A form of torture. That’s how a community nurse described sleep deprivation in our second postnatal class. Causing emotional problems, hallucinations, lack of coordination and delirium and used in the extraction of information from suspected criminals. Holy wow! No wonder many of us are left feeling under par when sleep is impaired by our little joys.
Me? The frozen peas find their way into the pan cupboard, the mayonnaise into the freezer, I get down (emotionally, I don’t mean breaking out some shapes to Sugar Hill Gang), feel like I can’t cope, and sound tipsy as words slur out of my mouth. And feeling alone, as everyone appears to be coping excellently (see our post on social media for more on this). Sound familiar? Even all-nighters studying and subsequent days survived on sugar and caffeine didn’t prepare for this!
So how do we cope? Well, in truth, some days better than others. But here are some things we’ve found that help us:
Eat well. Sugar and caffeine are fine, they can make you feel comfort when everything’s a bit crap (heck, I’m normally found enjoying a slice of double choc cake and a large latte!). But eating better will have a lasting impact. Simply, plenty of water, fruit, vegetables and snacks with long-lasting energy, like these, my favourite (and so easy) peanut butter and muesli cookies (add a bit more cinammon and vanilla essence, yum!). Also, it doesn’t hurt to take a vitamin supplement to bolster your diet.

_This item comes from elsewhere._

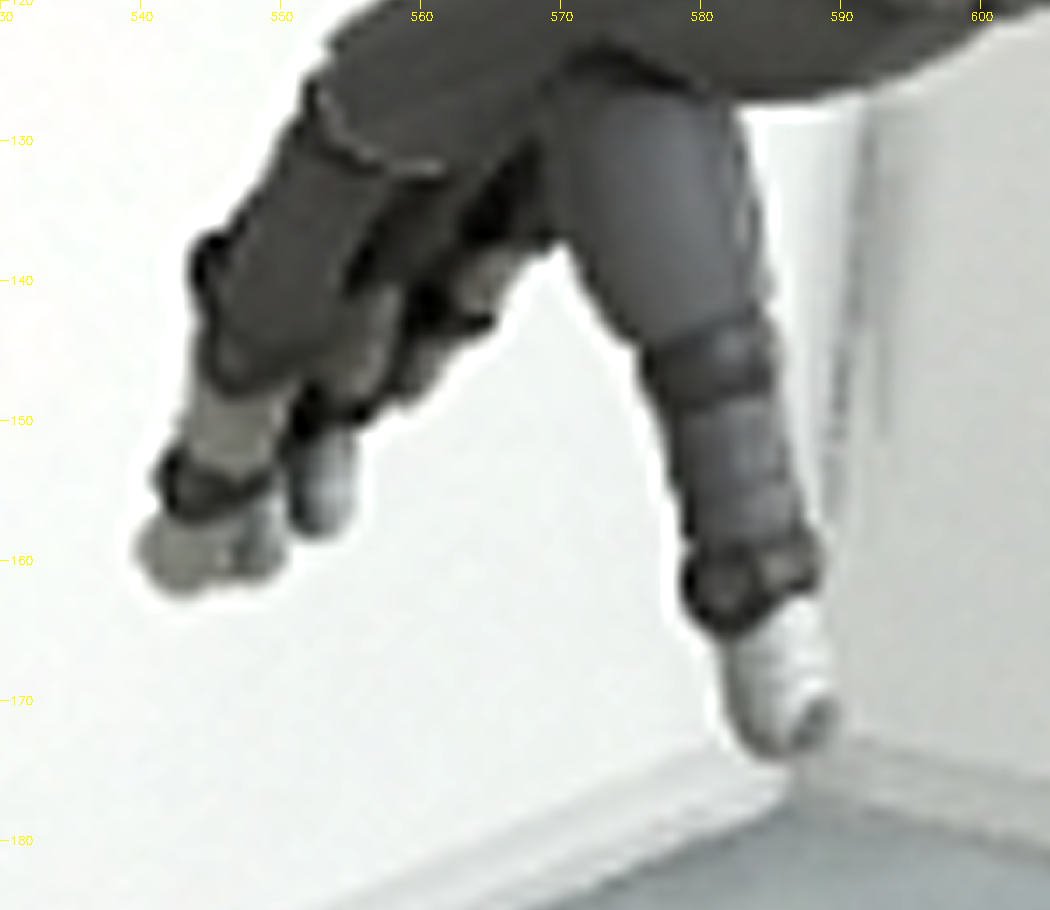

Look after each other. If your other half is up and has an hour before going to work, he/she can look after the little one while you try to get some shuteye. I find morning rest incredibly restorative, though it took me eight months before asking my other half to help as I felt I should be able to do it all and not “burden” him. As it is, of course it’s not a burden and he loves this time on the occasions I need some rest.
Get out. A good friend of mine gave me this advice early on. No matter how tired you feel, get your shoes on and head out with your little one/s. Whether it’s a walk, trip to the shops or meet with friends, it’ll blow the cobwebs away and help your mood.

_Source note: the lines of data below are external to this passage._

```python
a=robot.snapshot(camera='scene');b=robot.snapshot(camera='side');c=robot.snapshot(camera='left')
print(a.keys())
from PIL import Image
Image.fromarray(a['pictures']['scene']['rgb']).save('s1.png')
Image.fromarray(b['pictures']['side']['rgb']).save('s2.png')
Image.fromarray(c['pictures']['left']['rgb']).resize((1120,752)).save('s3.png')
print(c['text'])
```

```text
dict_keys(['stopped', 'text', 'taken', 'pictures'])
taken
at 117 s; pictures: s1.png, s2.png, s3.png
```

Go to bed when your little one settles. Yes, when they’re in bed it feels like it’s the only time you can get everything else done or have a minute to yourself, but sometimes those extra hours before the night wakings can help. M has had chicken pox this week and an adverse reaction to an antihistamine meant she was bouncing off the walls from the time it was administered (6pm) until 3am, cue 1.5 hours’ sleep and by 5am we were back up for the day. I went to bed at 8pm the following day, fell asleep with my head on my kindle, it was heaven!
Get cosy. When you do take time for yourself, use it for you! We’ll cover hygge in another post, but basically get those snuggly socks, blankets, hot chocolate (or something stronger!) and curl up with a magazine or book on the evenings you claim back for yourself.

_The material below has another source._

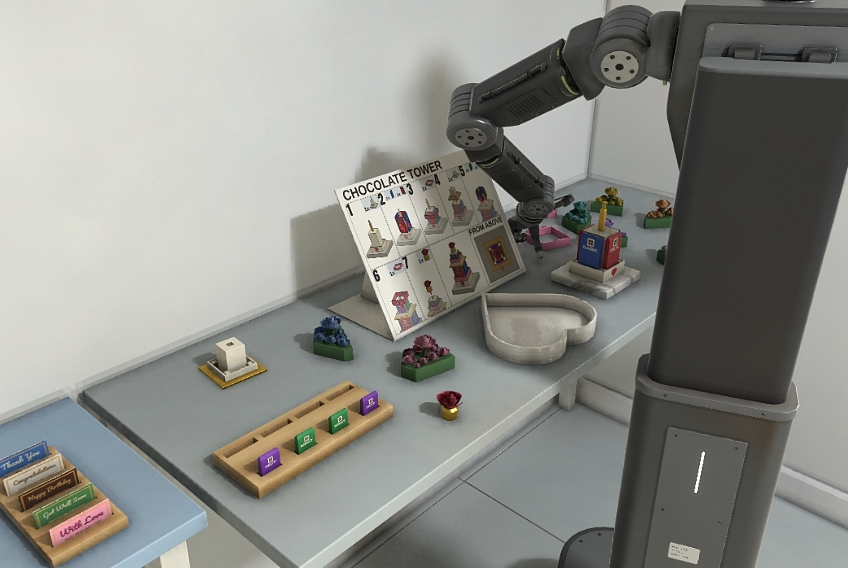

Use your own sleep props. Jo swears by chamomile tea, and another member of our tribe dug out her old teddy bear to take to bed as a comforter for help getting to sleep between night wakings.
And know, as another close friend reminded me when I caved and wept due to such little sleep, this won’t be forever! The sleep will get better. You will feel human again.
Keep up the good work mummas and daddies.